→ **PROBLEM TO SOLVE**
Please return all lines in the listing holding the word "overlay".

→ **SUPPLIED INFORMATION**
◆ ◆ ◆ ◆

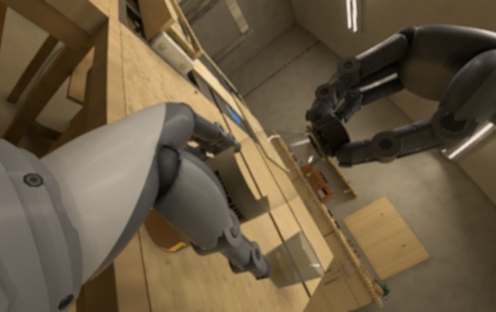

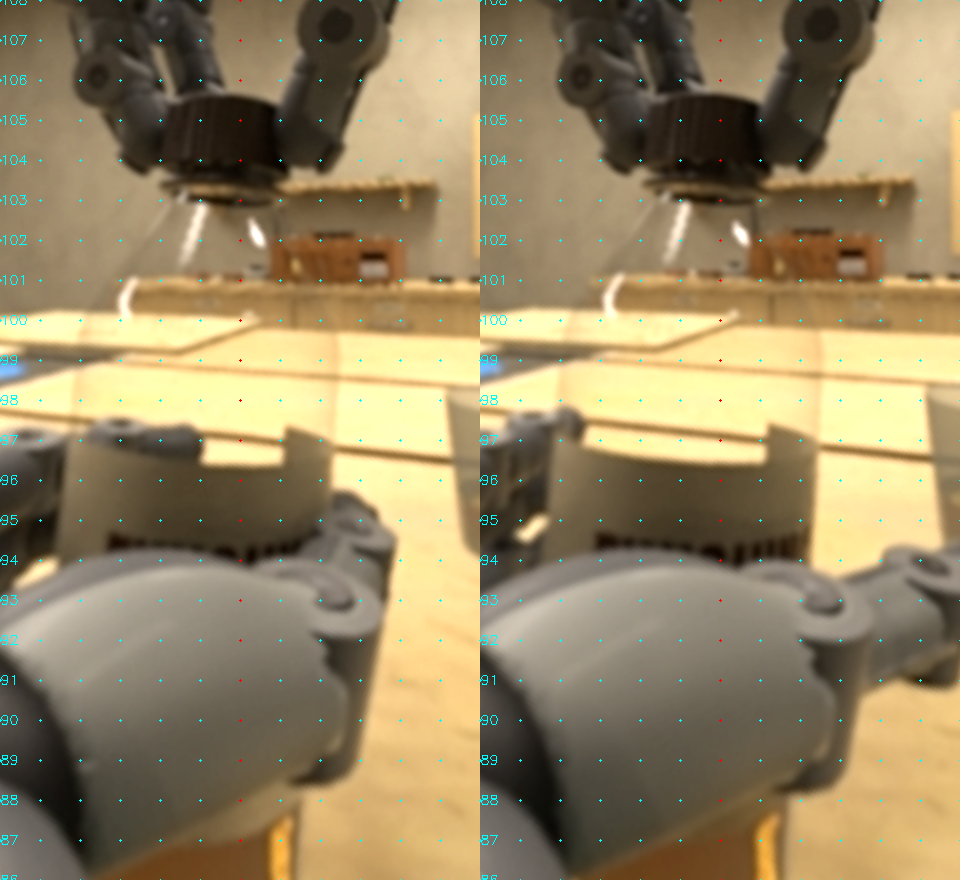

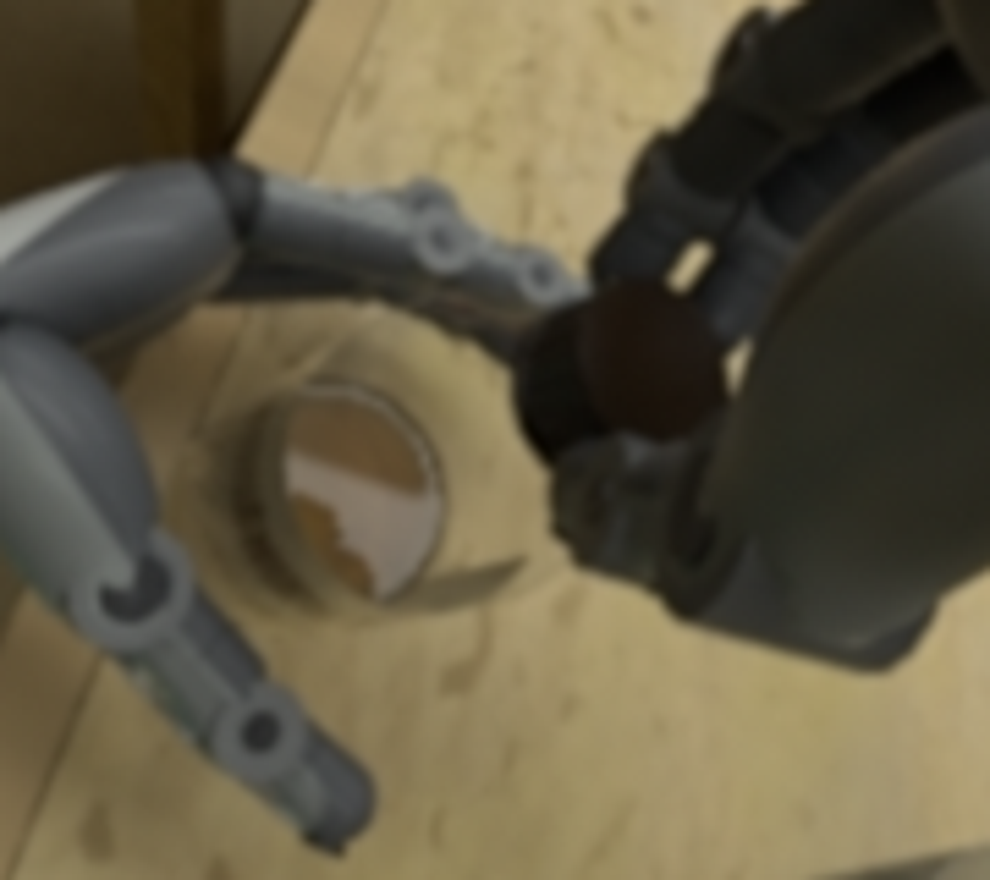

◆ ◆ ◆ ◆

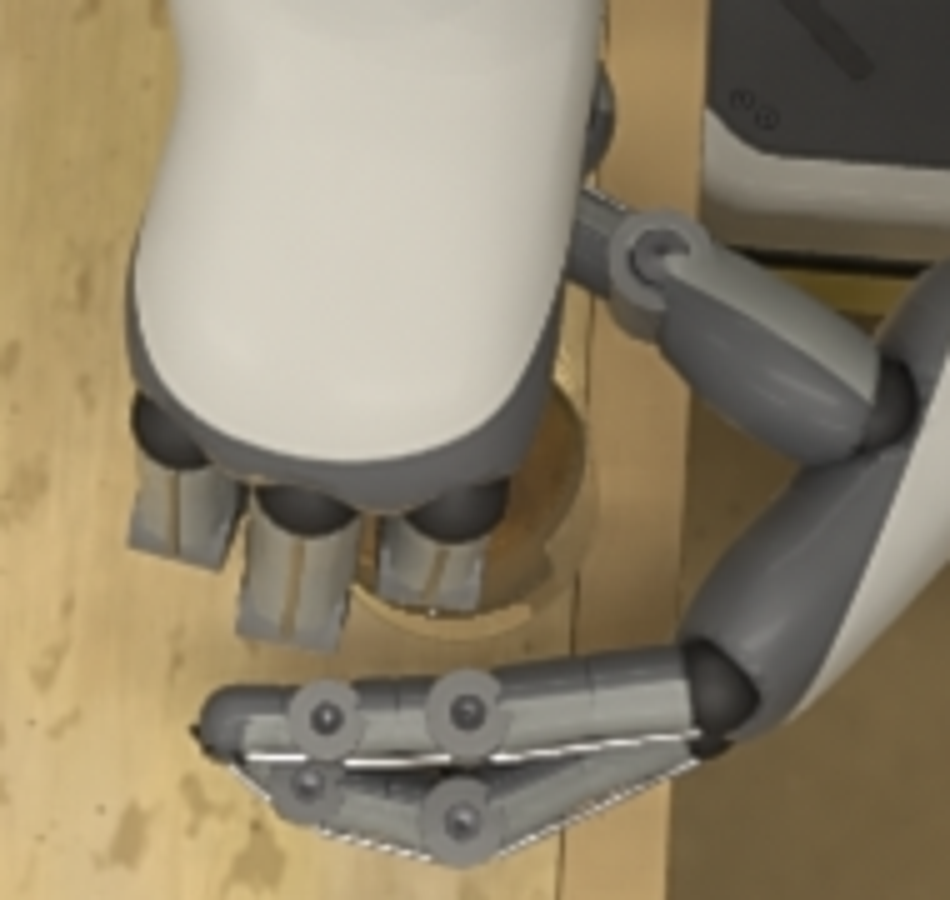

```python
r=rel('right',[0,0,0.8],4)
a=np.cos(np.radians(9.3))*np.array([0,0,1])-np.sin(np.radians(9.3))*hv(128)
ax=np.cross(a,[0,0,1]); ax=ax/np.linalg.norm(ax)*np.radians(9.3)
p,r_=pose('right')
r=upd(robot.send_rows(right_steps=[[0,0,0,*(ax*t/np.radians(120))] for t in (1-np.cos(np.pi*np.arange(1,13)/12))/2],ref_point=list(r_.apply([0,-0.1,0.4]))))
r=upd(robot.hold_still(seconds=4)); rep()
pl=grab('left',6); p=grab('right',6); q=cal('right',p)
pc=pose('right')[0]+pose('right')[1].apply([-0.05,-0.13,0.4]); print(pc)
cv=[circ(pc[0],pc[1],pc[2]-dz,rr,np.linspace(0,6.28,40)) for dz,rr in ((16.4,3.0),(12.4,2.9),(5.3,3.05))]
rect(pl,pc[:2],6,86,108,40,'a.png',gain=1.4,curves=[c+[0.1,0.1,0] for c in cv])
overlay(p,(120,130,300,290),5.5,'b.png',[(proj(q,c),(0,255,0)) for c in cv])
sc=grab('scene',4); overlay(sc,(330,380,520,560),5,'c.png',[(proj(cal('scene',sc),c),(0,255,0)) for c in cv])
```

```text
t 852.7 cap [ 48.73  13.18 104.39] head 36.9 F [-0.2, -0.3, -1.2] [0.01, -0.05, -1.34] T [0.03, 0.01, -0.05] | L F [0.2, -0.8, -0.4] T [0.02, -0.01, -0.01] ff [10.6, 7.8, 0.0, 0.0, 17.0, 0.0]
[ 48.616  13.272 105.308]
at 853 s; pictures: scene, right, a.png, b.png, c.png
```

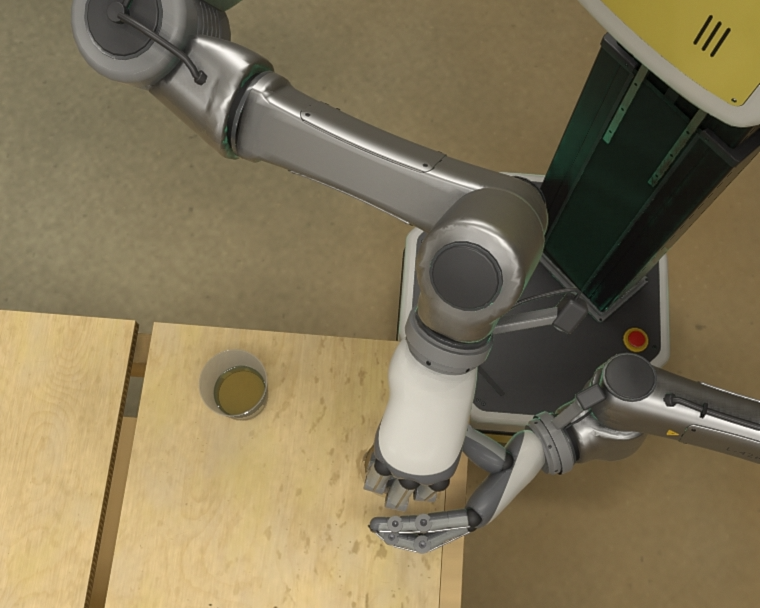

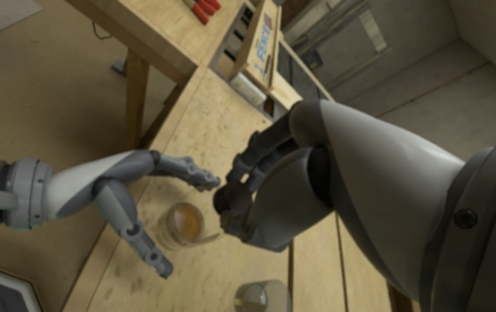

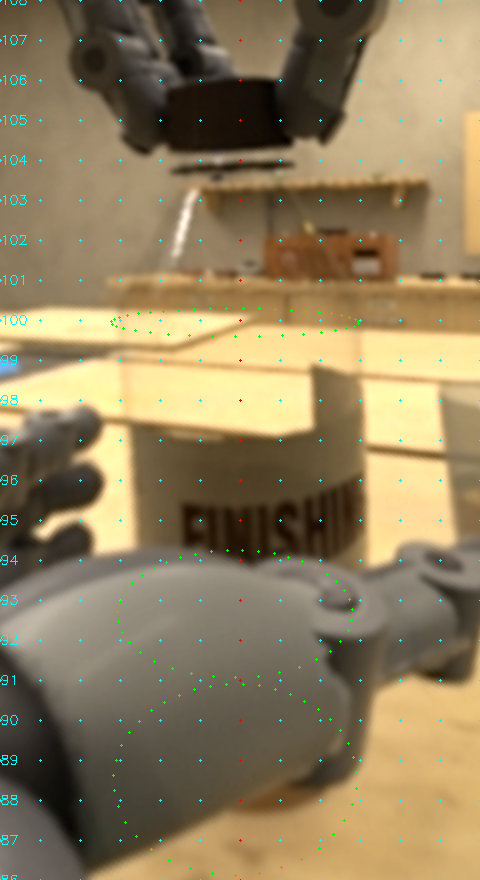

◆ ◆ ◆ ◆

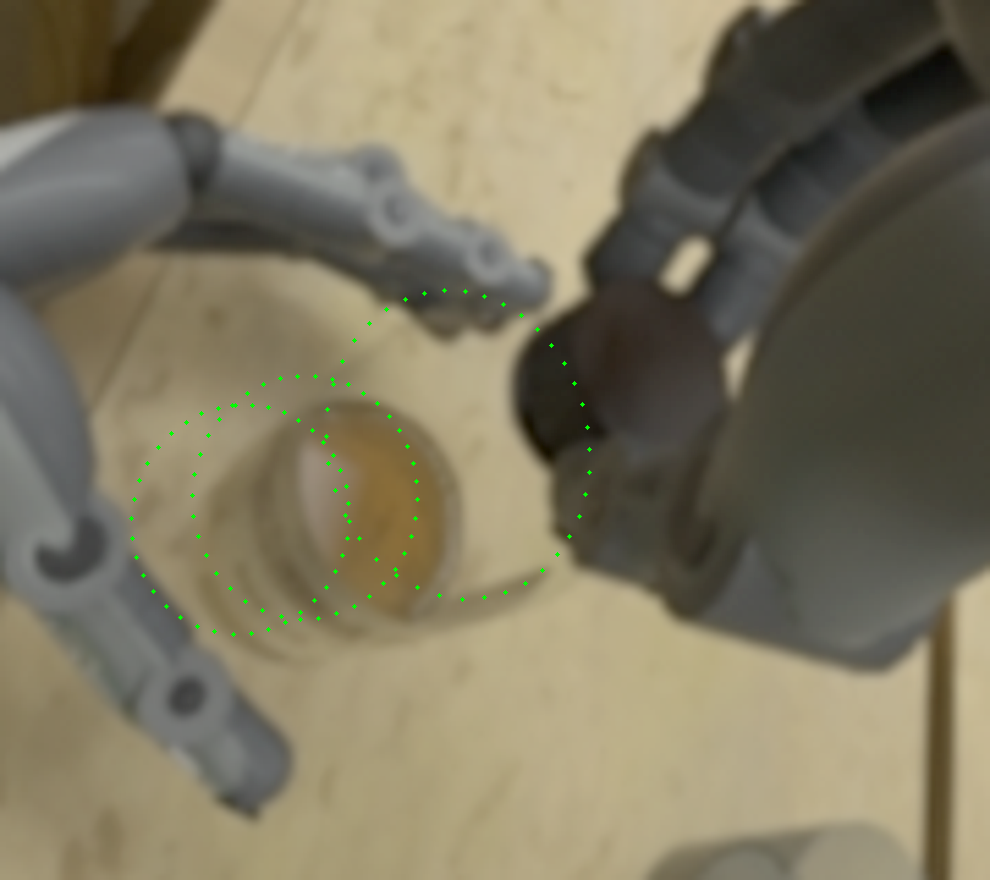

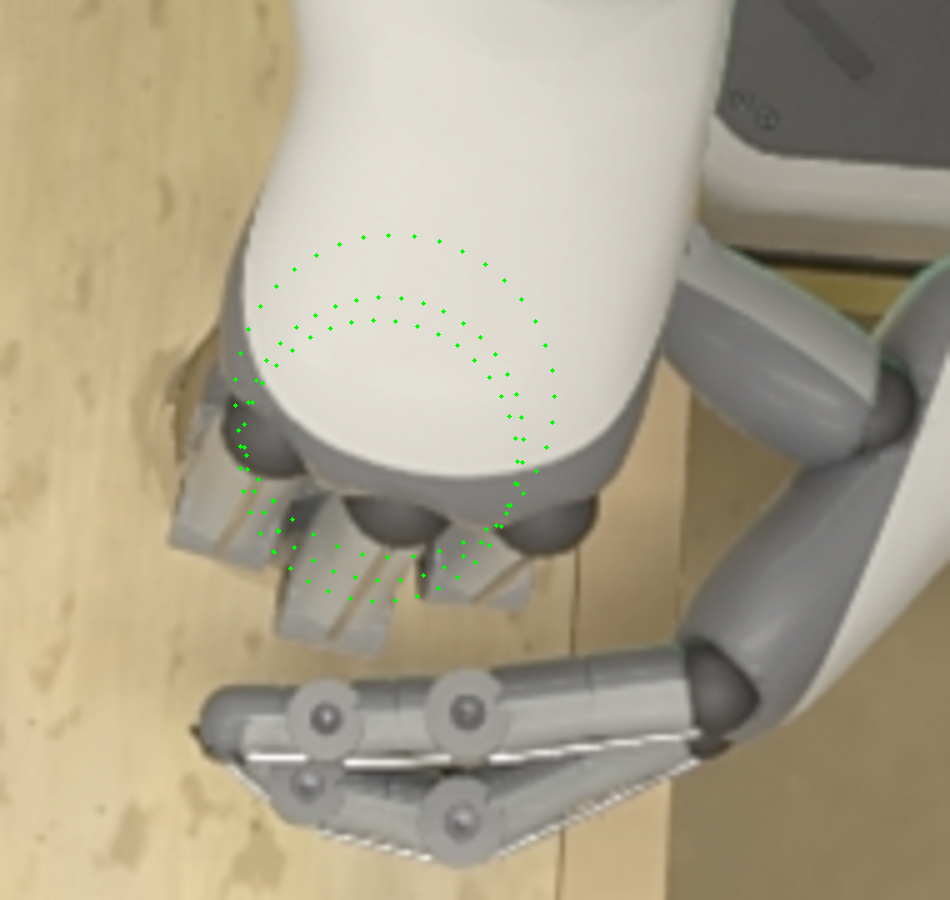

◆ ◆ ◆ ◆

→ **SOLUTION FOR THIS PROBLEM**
overlay(p,(120,130,300,290),5.5,'b.png',[(proj(q,c),(0,255,0)) for c in cv])
sc=grab('scene',4); overlay(sc,(330,380,520,560),5,'c.png',[(proj(cal('scene',sc),c),(0,255,0)) for c in cv])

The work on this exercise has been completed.